Nessun proprietario rischia il carcere o il sequestro dell`immobile. Un appartamento 'in centro` costa fino a 1400 euro al mese. Tanti soldi, troppi. Con un euro a cassetta (il compenso per il cottimo) non si possono pagare le spese e mandare soldi a casa, dal Western Union sempre affollato che si trova sulla 'Nazionale`. Le soluzioni sono tre. Dividere un appartamento in tanti, con cento euro a testa te la cavi ma lo 'spazio vitale` è ridottissimo. Oppure provare a ottenere un letto sul centinaio di posti disponibili al campo container fuori dal paese (sono già tutti esauriti da tempo). Infine, dormire nei casolari e sperare che il freddo non ti uccida.

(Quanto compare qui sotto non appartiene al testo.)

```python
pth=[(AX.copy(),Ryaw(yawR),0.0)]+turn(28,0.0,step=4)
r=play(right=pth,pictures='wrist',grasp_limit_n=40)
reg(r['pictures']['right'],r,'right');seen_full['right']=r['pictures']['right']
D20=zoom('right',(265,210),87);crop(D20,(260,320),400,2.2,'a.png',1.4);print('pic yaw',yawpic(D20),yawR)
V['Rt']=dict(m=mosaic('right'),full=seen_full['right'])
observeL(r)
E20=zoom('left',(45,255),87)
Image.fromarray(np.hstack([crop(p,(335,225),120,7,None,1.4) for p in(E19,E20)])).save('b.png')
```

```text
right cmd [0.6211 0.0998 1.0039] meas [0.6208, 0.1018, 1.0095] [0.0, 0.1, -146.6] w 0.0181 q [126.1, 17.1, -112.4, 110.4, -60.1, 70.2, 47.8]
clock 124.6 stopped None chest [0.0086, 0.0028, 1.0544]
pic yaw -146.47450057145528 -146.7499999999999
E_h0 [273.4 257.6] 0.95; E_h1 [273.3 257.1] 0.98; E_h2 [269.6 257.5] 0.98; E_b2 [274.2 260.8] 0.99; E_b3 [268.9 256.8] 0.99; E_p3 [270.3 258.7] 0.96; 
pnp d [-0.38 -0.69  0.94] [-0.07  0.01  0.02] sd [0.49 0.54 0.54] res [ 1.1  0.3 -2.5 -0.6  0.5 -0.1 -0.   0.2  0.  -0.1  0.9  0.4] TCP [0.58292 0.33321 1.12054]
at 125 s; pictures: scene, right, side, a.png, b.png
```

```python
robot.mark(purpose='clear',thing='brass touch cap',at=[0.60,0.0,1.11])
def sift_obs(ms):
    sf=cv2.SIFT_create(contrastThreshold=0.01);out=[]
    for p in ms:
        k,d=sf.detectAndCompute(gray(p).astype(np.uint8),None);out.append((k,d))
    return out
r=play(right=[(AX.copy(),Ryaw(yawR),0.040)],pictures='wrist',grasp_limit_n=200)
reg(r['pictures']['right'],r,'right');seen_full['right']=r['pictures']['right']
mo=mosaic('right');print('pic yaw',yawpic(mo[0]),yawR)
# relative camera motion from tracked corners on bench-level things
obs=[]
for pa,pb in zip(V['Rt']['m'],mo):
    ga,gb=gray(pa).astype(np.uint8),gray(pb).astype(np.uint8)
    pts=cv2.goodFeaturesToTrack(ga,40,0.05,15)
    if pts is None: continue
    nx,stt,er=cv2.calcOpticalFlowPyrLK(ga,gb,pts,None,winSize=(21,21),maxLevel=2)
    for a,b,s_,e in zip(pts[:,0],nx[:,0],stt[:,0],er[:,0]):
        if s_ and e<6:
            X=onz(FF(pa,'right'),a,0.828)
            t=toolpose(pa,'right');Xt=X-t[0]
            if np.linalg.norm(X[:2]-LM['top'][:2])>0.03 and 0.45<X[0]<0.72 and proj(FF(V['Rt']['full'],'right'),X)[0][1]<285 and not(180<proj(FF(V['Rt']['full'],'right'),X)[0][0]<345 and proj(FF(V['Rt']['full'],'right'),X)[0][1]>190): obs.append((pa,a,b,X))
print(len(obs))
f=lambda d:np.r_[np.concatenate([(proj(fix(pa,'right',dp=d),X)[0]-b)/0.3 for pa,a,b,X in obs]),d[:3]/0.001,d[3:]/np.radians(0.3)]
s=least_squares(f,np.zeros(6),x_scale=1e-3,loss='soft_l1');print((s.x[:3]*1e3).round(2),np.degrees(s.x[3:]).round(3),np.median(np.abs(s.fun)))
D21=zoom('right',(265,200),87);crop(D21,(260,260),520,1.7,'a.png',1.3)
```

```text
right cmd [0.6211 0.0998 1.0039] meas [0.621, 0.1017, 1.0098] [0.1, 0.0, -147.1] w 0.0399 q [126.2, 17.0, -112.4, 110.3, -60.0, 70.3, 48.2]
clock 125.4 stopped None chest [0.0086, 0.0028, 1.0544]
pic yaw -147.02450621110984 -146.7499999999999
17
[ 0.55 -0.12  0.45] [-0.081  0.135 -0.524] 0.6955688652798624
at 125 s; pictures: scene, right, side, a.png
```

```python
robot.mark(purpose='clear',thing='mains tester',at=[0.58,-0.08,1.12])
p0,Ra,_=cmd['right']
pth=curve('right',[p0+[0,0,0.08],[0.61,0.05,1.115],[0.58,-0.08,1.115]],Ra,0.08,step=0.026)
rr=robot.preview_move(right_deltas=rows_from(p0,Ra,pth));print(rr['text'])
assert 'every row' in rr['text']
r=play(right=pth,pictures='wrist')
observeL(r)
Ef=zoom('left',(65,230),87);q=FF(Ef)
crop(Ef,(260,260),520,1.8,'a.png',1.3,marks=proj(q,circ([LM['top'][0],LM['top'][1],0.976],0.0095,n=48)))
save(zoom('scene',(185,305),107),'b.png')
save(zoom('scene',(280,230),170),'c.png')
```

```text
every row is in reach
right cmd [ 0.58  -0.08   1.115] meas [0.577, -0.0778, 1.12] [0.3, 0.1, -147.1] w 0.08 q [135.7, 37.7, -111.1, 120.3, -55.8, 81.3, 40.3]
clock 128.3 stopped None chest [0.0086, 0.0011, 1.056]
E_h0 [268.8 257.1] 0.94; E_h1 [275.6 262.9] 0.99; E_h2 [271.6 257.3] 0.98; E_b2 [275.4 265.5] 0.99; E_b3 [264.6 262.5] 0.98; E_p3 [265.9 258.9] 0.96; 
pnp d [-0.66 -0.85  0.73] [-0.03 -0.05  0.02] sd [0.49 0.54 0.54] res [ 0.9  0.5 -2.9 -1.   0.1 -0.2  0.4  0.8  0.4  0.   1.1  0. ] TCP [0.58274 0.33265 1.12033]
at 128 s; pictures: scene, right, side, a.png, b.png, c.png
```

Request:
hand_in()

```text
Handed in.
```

E che alla polizia non venga voglia di fare uno sgombero a campione, come avveniva l`anno scorso.
Il lavoro ‘rosarnizzato`
Salari bassi e alto costo della vita, ecco le cause della povertà estrema che colpisce tanto i giornalisti che arrivano qui e visitano i casolari come la Pomona o la Fabiana. Nessuno lo dice ma tanti lo pensano: sono poveri perché africani. Al loro paese stavano così. Aiutiamoli, come aiuteremmo i poveri del continente nero. E invece disoccupazione e leggi ingiuste sono gli stessi problemi che colpiscono i lavoratori italiani, che però non sono perseguitati da una legge che nega i documenti se non hai un contratto di lavoro. E possono contare ancora su un 'paracadute`.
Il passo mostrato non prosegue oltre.